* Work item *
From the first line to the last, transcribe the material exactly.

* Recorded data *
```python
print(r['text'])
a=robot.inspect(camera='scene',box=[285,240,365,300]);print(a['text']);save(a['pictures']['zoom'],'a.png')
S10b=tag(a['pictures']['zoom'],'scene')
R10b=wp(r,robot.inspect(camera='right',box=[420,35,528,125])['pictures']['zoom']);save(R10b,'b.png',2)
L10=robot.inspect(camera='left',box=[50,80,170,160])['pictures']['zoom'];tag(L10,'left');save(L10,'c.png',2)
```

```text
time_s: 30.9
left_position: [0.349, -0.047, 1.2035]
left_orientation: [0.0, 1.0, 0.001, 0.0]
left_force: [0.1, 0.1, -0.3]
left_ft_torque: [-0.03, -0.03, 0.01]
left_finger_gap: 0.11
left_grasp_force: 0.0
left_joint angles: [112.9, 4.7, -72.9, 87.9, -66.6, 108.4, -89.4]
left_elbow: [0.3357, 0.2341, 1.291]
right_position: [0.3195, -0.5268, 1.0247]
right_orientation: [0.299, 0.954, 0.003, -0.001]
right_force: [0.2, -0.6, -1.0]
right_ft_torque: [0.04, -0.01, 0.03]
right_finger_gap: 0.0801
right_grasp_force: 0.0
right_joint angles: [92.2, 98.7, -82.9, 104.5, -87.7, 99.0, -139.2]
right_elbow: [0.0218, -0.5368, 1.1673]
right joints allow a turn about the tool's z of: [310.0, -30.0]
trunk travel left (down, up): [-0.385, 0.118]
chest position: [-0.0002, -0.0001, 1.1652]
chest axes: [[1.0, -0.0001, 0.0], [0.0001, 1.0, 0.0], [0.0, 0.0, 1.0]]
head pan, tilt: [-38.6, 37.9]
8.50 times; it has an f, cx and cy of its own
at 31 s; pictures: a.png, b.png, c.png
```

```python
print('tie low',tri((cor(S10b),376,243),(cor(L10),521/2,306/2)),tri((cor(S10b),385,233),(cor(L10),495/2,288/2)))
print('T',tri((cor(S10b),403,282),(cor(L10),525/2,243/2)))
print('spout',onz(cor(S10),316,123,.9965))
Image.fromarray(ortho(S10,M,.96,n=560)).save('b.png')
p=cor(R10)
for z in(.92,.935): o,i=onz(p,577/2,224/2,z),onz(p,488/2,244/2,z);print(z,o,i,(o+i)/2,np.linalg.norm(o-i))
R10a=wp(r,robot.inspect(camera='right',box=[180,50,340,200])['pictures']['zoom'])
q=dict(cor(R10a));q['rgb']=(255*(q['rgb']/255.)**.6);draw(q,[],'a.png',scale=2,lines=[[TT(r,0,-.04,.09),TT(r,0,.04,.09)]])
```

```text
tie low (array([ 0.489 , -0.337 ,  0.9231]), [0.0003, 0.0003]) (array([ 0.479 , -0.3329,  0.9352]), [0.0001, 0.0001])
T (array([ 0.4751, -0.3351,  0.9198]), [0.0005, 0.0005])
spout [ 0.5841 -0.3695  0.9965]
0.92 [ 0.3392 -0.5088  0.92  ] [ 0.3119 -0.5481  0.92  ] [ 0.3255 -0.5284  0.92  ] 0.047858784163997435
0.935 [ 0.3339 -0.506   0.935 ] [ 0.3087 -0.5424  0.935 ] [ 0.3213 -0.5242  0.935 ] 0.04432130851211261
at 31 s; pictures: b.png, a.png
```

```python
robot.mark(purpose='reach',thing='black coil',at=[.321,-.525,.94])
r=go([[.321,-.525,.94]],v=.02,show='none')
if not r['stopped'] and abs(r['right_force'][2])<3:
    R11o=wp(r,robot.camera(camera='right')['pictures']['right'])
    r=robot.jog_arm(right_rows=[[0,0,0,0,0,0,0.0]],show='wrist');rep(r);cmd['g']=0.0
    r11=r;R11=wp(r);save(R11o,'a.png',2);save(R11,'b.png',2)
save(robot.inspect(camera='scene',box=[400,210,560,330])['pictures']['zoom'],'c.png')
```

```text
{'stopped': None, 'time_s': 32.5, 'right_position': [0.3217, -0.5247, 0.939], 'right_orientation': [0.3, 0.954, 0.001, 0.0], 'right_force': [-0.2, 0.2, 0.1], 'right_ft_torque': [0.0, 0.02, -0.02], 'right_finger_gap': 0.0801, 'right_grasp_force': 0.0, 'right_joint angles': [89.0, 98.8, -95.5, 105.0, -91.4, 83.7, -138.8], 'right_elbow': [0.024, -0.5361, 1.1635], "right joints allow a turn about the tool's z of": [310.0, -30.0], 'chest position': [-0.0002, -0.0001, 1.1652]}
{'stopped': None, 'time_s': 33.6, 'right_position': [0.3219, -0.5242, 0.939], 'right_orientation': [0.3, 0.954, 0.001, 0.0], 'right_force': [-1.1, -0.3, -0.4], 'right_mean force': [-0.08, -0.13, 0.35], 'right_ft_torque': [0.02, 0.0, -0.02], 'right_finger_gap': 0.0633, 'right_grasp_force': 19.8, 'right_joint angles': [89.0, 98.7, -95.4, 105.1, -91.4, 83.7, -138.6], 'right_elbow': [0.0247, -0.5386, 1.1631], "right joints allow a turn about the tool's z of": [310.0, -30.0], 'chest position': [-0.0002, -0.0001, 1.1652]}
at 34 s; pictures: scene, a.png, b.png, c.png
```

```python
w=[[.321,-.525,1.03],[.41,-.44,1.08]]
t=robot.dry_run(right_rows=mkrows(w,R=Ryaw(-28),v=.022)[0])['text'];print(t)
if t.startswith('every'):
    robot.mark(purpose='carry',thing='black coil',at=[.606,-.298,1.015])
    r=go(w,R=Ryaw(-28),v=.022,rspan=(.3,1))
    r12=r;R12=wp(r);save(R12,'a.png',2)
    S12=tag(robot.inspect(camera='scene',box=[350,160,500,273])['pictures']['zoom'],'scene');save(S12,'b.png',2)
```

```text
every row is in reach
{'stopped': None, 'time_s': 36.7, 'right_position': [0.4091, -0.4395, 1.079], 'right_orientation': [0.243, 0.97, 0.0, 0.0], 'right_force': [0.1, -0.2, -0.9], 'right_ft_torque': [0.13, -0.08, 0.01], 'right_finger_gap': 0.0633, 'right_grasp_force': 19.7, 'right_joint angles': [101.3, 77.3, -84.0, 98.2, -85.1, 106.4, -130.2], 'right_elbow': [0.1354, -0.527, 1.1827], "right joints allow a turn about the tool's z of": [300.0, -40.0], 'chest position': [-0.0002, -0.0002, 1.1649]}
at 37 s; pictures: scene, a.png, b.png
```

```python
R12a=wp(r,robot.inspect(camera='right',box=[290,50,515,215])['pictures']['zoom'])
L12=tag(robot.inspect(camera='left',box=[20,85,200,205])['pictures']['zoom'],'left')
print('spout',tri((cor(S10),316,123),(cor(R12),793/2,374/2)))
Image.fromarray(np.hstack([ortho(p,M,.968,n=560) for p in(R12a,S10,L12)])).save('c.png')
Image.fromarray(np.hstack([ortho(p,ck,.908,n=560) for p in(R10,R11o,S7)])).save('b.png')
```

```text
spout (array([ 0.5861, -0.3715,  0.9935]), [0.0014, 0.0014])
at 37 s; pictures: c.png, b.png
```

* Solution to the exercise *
```python
print(r['text'])
a=robot.inspect(camera='scene',box=[285,240,365,300]);print(a['text']);save(a['pictures']['zoom'],'a.png')
S10b=tag(a['pictures']['zoom'],'scene')
R10b=wp(r,robot.inspect(camera='right',box=[420,35,528,125])['pictures']['zoom']);save(R10b,'b.png',2)
L10=robot.inspect(camera='left',box=[50,80,170,160])['pictures']['zoom'];tag(L10,'left');save(L10,'c.png',2)
```

```text
time_s: 30.9
left_position: [0.349, -0.047, 1.2035]
left_orientation: [0.0, 1.0, 0.001, 0.0]
left_force: [0.1, 0.1, -0.3]
left_ft_torque: [-0.03, -0.03, 0.01]
left_finger_gap: 0.11
left_grasp_force: 0.0
left_joint angles: [112.9, 4.7, -72.9, 87.9, -66.6, 108.4, -89.4]
left_elbow: [0.3357, 0.2341, 1.291]
right_position: [0.3195, -0.5268, 1.0247]
right_orientation: [0.299, 0.954, 0.003, -0.001]
right_force: [0.2, -0.6, -1.0]
right_ft_torque: [0.04, -0.01, 0.03]
right_finger_gap: 0.0801
right_grasp_force: 0.0
right_joint angles: [92.2, 98.7, -82.9, 104.5, -87.7, 99.0, -139.2]
right_elbow: [0.0218, -0.5368, 1.1673]
right joints allow a turn about the tool's z of: [310.0, -30.0]
trunk travel left (down, up): [-0.385, 0.118]
chest position: [-0.0002, -0.0001, 1.1652]
chest axes: [[1.0, -0.0001, 0.0], [0.0001, 1.0, 0.0], [0.0, 0.0, 1.0]]
head pan, tilt: [-38.6, 37.9]
8.50 times; it has an f, cx and cy of its own
at 31 s; pictures: a.png, b.png, c.png
```

```python
print('tie low',tri((cor(S10b),376,243),(cor(L10),521/2,306/2)),tri((cor(S10b),385,233),(cor(L10),495/2,288/2)))
print('T',tri((cor(S10b),403,282),(cor(L10),525/2,243/2)))
print('spout',onz(cor(S10),316,123,.9965))
Image.fromarray(ortho(S10,M,.96,n=560)).save('b.png')
p=cor(R10)
for z in(.92,.935): o,i=onz(p,577/2,224/2,z),onz(p,488/2,244/2,z);print(z,o,i,(o+i)/2,np.linalg.norm(o-i))
R10a=wp(r,robot.inspect(camera='right',box=[180,50,340,200])['pictures']['zoom'])
q=dict(cor(R10a));q['rgb']=(255*(q['rgb']/255.)**.6);draw(q,[],'a.png',scale=2,lines=[[TT(r,0,-.04,.09),TT(r,0,.04,.09)]])
```

```text
tie low (array([ 0.489 , -0.337 ,  0.9231]), [0.0003, 0.0003]) (array([ 0.479 , -0.3329,  0.9352]), [0.0001, 0.0001])
T (array([ 0.4751, -0.3351,  0.9198]), [0.0005, 0.0005])
spout [ 0.5841 -0.3695  0.9965]
0.92 [ 0.3392 -0.5088  0.92  ] [ 0.3119 -0.5481  0.92  ] [ 0.3255 -0.5284  0.92  ] 0.047858784163997435
0.935 [ 0.3339 -0.506   0.935 ] [ 0.3087 -0.5424  0.935 ] [ 0.3213 -0.5242  0.935 ] 0.04432130851211261
at 31 s; pictures: b.png, a.png
```

```python
robot.mark(purpose='reach',thing='black coil',at=[.321,-.525,.94])
r=go([[.321,-.525,.94]],v=.02,show='none')
if not r['stopped'] and abs(r['right_force'][2])<3:
    R11o=wp(r,robot.camera(camera='right')['pictures']['right'])
    r=robot.jog_arm(right_rows=[[0,0,0,0,0,0,0.0]],show='wrist');rep(r);cmd['g']=0.0
    r11=r;R11=wp(r);save(R11o,'a.png',2);save(R11,'b.png',2)
save(robot.inspect(camera='scene',box=[400,210,560,330])['pictures']['zoom'],'c.png')
```

```text
{'stopped': None, 'time_s': 32.5, 'right_position': [0.3217, -0.5247, 0.939], 'right_orientation': [0.3, 0.954, 0.001, 0.0], 'right_force': [-0.2, 0.2, 0.1], 'right_ft_torque': [0.0, 0.02, -0.02], 'right_finger_gap': 0.0801, 'right_grasp_force': 0.0, 'right_joint angles': [89.0, 98.8, -95.5, 105.0, -91.4, 83.7, -138.8], 'right_elbow': [0.024, -0.5361, 1.1635], "right joints allow a turn about the tool's z of": [310.0, -30.0], 'chest position': [-0.0002, -0.0001, 1.1652]}
{'stopped': None, 'time_s': 33.6, 'right_position': [0.3219, -0.5242, 0.939], 'right_orientation': [0.3, 0.954, 0.001, 0.0], 'right_force': [-1.1, -0.3, -0.4], 'right_mean force': [-0.08, -0.13, 0.35], 'right_ft_torque': [0.02, 0.0, -0.02], 'right_finger_gap': 0.0633, 'right_grasp_force': 19.8, 'right_joint angles': [89.0, 98.7, -95.4, 105.1, -91.4, 83.7, -138.6], 'right_elbow': [0.0247, -0.5386, 1.1631], "right joints allow a turn about the tool's z of": [310.0, -30.0], 'chest position': [-0.0002, -0.0001, 1.1652]}
at 34 s; pictures: scene, a.png, b.png, c.png
```

```python
w=[[.321,-.525,1.03],[.41,-.44,1.08]]
t=robot.dry_run(right_rows=mkrows(w,R=Ryaw(-28),v=.022)[0])['text'];print(t)
if t.startswith('every'):
    robot.mark(purpose='carry',thing='black coil',at=[.606,-.298,1.015])
    r=go(w,R=Ryaw(-28),v=.022,rspan=(.3,1))
    r12=r;R12=wp(r);save(R12,'a.png',2)
    S12=tag(robot.inspect(camera='scene',box=[350,160,500,273])['pictures']['zoom'],'scene');save(S12,'b.png',2)
```

```text
every row is in reach
{'stopped': None, 'time_s': 36.7, 'right_position': [0.4091, -0.4395, 1.079], 'right_orientation': [0.243, 0.97, 0.0, 0.0], 'right_force': [0.1, -0.2, -0.9], 'right_ft_torque': [0.13, -0.08, 0.01], 'right_finger_gap': 0.0633, 'right_grasp_force': 19.7, 'right_joint angles': [101.3, 77.3, -84.0, 98.2, -85.1, 106.4, -130.2], 'right_elbow': [0.1354, -0.527, 1.1827], "right joints allow a turn about the tool's z of": [300.0, -40.0], 'chest position': [-0.0002, -0.0002, 1.1649]}
at 37 s; pictures: scene, a.png, b.png
```

```python
R12a=wp(r,robot.inspect(camera='right',box=[290,50,515,215])['pictures']['zoom'])
L12=tag(robot.inspect(camera='left',box=[20,85,200,205])['pictures']['zoom'],'left')
print('spout',tri((cor(S10),316,123),(cor(R12),793/2,374/2)))
Image.fromarray(np.hstack([ortho(p,M,.968,n=560) for p in(R12a,S10,L12)])).save('c.png')
Image.fromarray(np.hstack([ortho(p,ck,.908,n=560) for p in(R10,R11o,S7)])).save('b.png')
```

```text
spout (array([ 0.5861, -0.3715,  0.9935]), [0.0014, 0.0014])
at 37 s; pictures: c.png, b.png
```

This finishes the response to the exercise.